Friday, April 15, 2016

Logistics Of Recovery (aka: I'm Sweating The Small Stuff)

So, I was actually approved for surgery as of October 2015.  But, seeing as how my mom had just passed away July 1st, I didn’t want to put my family through that worry or stress so soon.  Not to mention I’d just missed months of work to care for my mom and had no paid time off available for surgery.

So, I postponed my surgery till May 13.

Friday the 13th, to be exact.

I’m not superstitious, so I find the date amusing and easy to remember, more than frightening or intimidating.  And, the Gastric Sleeve procedure is pretty routine at this point in time, so I’m generally calm and confident about the surgery itself.

But panic struck today when I started thinking about my two weeks post-op.

My mom was an excellent care taker.  She thought of things before you had to ask.  She was attentive and patient and kind and she always went above and beyond.  Even as an adult, she’d brush your hair back from your face or run a cool cloth across your forehead when you were down and out with a fever.  She was even conscientious of the fact that being ill could really make a person emotional.  She dealt out hugs and kisses and could be forgiving if you were ill tempered while sick.
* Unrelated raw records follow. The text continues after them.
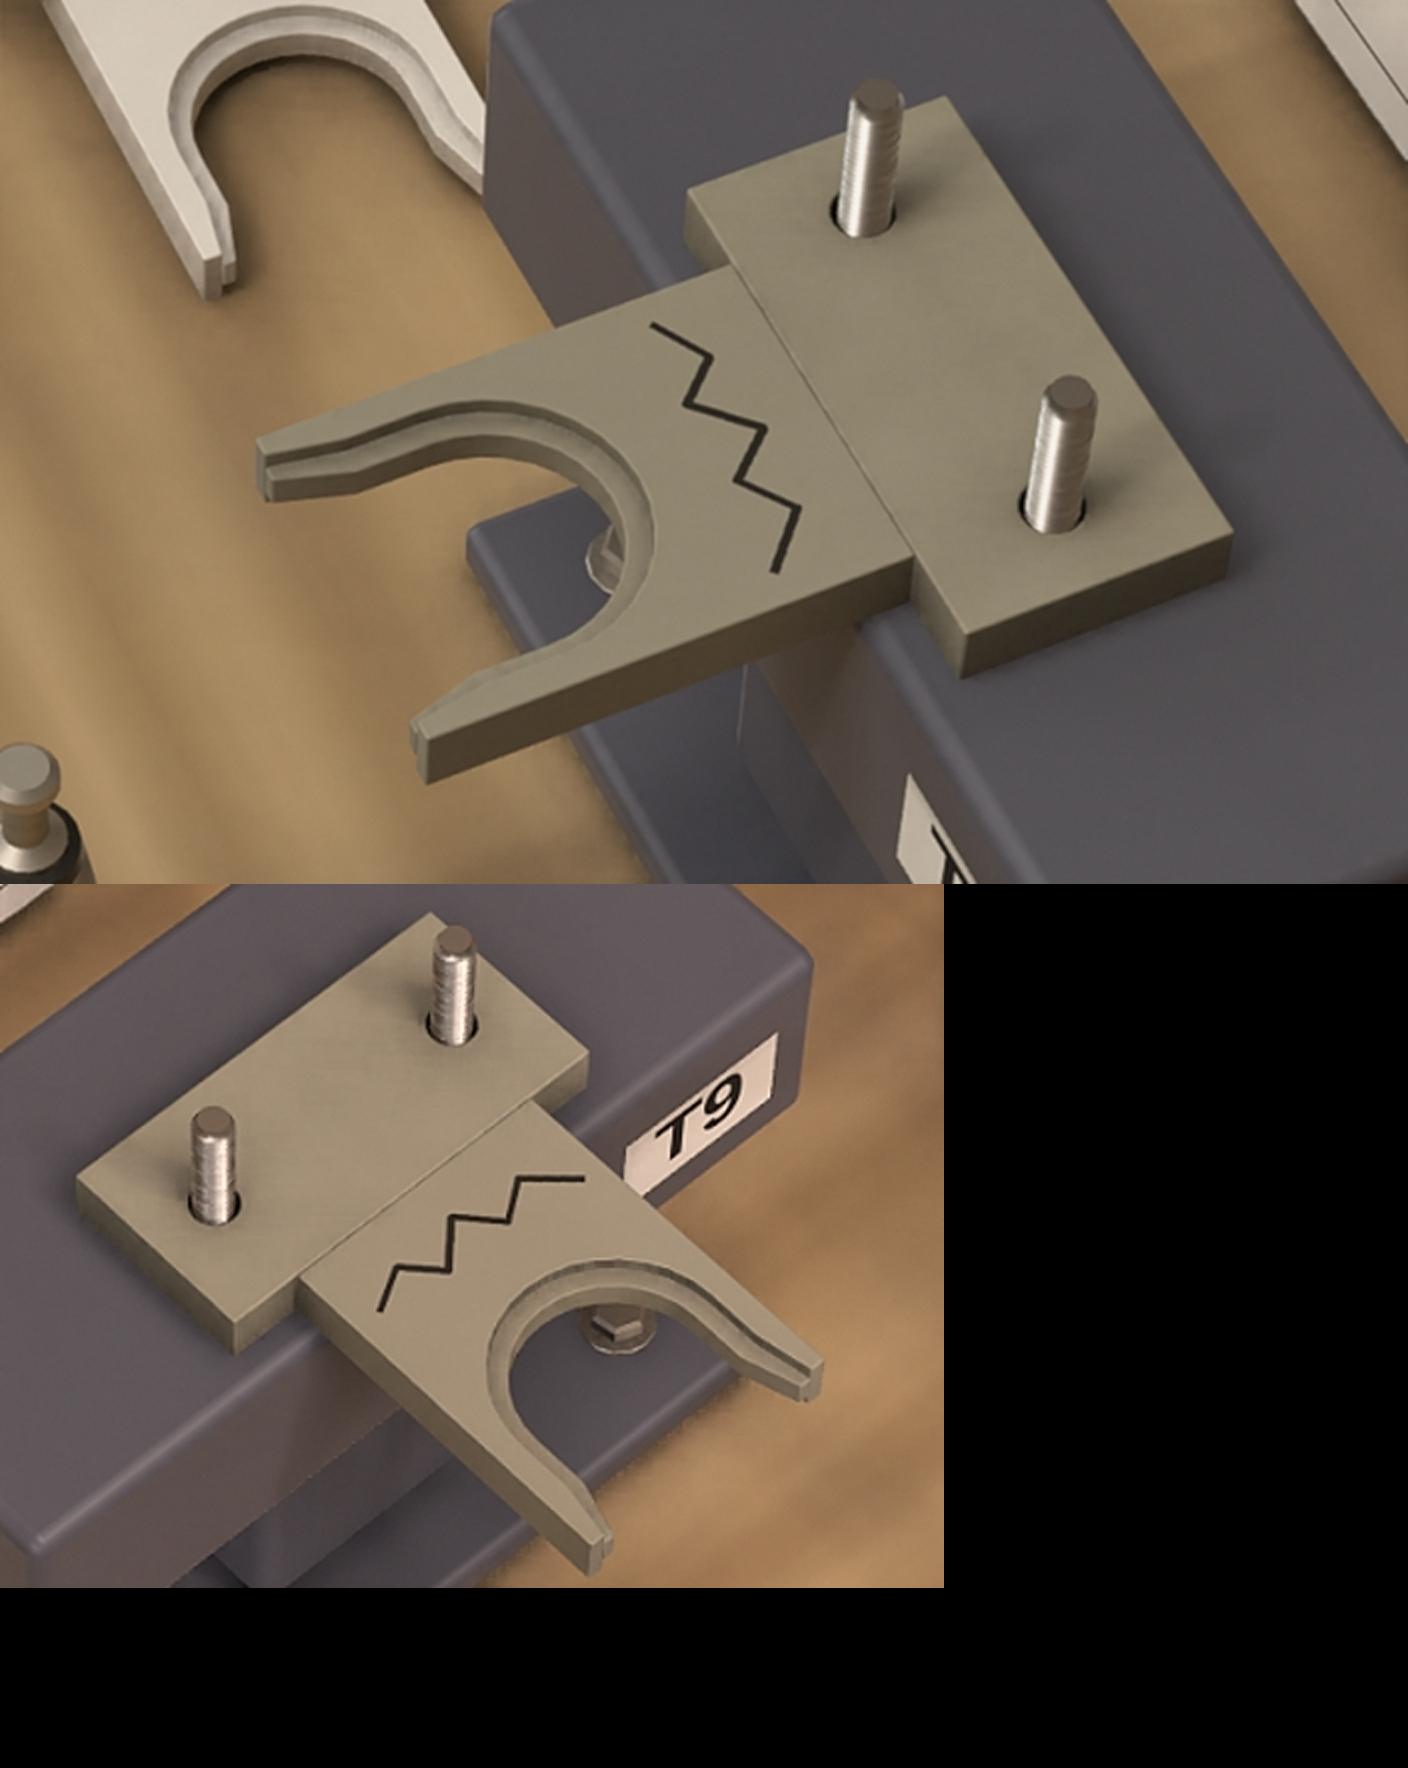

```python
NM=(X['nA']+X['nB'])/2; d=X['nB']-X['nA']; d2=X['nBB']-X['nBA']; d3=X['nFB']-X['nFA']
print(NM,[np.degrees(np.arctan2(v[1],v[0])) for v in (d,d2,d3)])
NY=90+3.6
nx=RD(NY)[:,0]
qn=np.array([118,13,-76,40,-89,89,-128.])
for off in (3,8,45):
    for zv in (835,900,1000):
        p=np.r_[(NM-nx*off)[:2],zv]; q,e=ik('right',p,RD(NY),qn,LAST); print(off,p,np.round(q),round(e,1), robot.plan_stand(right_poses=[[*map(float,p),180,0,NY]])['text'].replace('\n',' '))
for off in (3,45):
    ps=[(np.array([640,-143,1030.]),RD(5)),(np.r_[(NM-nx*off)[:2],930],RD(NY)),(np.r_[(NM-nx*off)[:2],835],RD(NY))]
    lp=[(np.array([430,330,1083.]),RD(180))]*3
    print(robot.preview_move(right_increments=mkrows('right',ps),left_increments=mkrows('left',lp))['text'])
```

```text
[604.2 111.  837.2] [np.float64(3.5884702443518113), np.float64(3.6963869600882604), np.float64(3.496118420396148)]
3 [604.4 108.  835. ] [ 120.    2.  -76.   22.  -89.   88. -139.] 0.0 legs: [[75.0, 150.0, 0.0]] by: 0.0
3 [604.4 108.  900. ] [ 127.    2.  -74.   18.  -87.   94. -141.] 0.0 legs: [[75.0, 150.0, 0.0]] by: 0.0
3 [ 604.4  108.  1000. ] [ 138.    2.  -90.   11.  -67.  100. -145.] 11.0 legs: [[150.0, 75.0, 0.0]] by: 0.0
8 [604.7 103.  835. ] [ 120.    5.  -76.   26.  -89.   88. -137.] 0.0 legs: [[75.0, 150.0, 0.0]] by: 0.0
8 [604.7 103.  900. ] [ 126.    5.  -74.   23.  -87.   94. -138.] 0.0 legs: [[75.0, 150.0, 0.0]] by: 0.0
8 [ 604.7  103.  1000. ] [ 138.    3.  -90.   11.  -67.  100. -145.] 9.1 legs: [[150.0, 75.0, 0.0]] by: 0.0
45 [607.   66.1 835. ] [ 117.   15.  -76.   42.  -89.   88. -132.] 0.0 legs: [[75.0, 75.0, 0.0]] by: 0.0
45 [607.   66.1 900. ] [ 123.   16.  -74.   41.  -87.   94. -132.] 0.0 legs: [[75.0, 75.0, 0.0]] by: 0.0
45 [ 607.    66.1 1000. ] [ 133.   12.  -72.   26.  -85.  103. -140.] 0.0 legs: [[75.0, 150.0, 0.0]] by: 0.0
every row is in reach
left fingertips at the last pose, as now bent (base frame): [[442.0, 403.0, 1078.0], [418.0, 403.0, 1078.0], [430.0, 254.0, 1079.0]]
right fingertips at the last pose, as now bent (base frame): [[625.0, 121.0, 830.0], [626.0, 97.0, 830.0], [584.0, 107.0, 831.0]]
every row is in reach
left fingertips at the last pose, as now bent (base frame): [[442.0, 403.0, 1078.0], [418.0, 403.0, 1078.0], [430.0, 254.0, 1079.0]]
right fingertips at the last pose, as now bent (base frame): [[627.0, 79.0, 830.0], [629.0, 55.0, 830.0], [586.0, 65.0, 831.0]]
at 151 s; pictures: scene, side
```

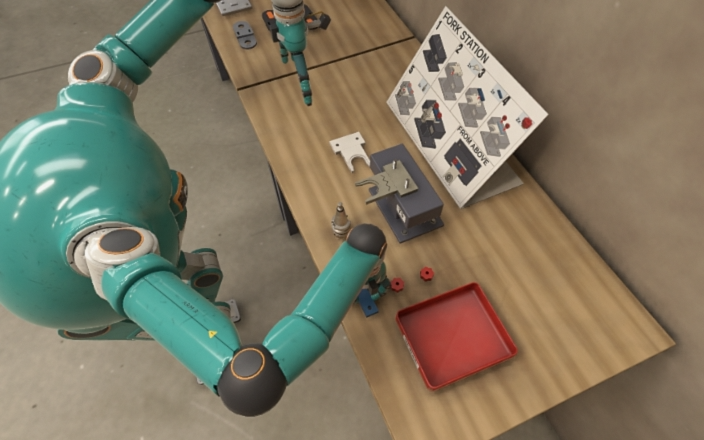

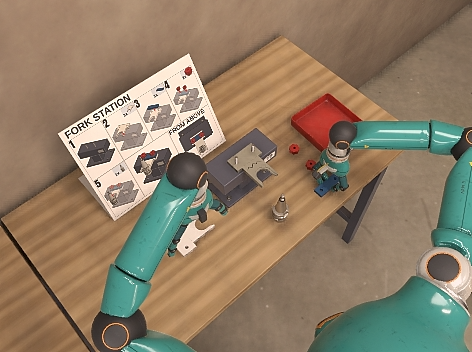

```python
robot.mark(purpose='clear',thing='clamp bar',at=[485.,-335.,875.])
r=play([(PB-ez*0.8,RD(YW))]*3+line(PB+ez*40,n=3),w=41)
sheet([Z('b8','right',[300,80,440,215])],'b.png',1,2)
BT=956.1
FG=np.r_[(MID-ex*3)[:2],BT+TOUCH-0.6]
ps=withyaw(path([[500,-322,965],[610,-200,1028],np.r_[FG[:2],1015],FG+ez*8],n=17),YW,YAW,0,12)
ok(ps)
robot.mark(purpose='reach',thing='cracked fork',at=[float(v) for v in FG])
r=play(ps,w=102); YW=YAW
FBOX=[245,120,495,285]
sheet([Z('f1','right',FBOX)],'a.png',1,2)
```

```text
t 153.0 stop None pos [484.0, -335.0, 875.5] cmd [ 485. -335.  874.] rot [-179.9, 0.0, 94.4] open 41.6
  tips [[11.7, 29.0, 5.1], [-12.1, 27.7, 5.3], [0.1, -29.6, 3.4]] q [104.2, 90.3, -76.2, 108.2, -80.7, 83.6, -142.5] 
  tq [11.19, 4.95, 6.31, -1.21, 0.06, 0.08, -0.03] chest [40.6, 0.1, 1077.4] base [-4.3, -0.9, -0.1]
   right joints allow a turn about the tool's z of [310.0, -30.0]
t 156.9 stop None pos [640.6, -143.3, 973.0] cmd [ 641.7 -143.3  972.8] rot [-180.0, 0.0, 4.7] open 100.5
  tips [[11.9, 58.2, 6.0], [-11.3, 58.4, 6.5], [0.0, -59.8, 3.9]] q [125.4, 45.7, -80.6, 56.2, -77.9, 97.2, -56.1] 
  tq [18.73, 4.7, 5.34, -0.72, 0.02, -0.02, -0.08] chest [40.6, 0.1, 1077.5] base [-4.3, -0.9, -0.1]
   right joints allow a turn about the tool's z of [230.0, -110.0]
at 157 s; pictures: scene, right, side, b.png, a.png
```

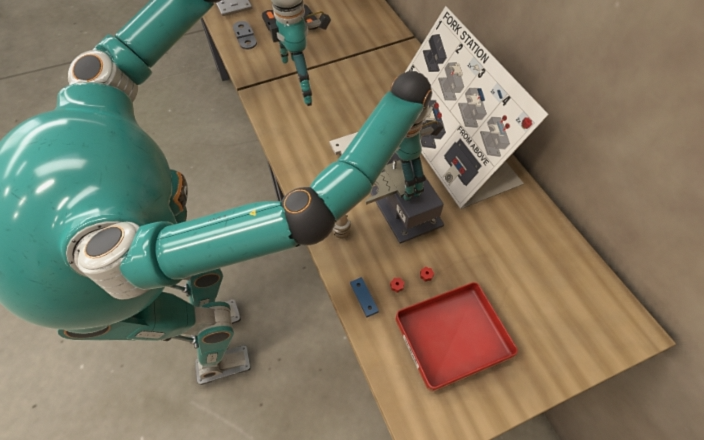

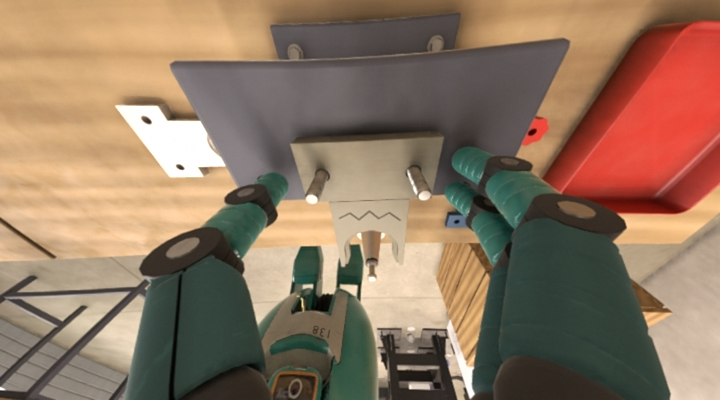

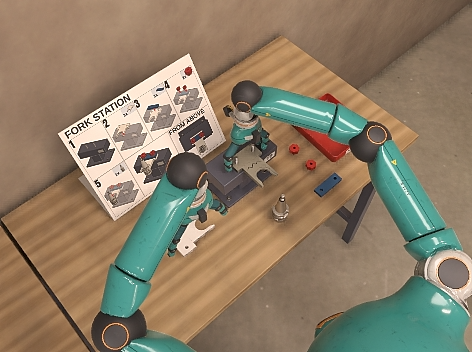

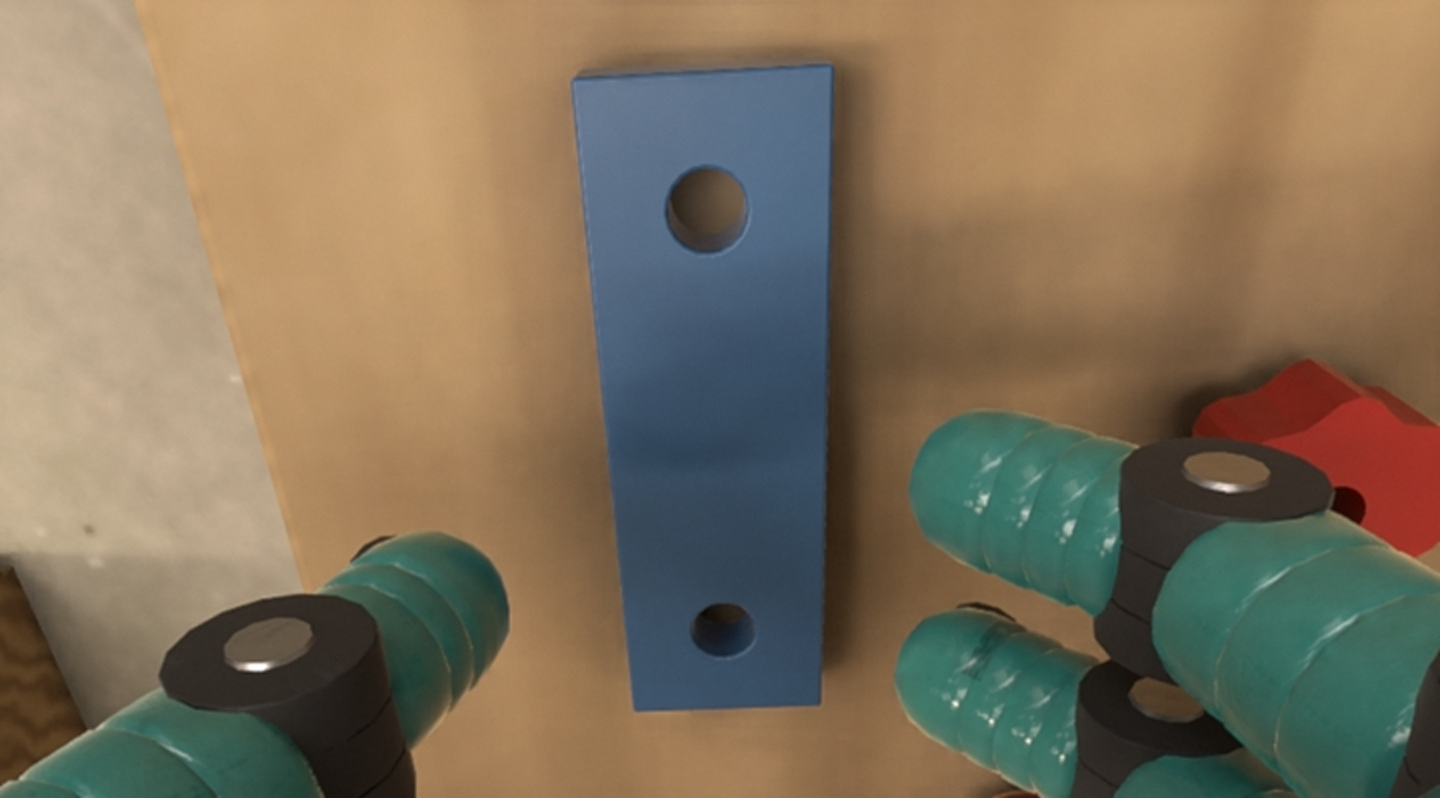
My dad is a good man, but healthcare is not his calling.  Generally, he gets worries about us and gets stressed out that we are unwell and it is out of his control.  This worry, stress and helplessness then make him a bit impatient and short tempered.  He means well, and it comes from a place of love…but it’s not always the best combination when coupled with an emotional, drugged up, post-op patient in pain.  Add to that the fact that a lifetime of hard labor at work has taken a toll on his back, his shoulders and his knees, so he isn’t necessarily great at running errands and catering to a recovering person’s needs.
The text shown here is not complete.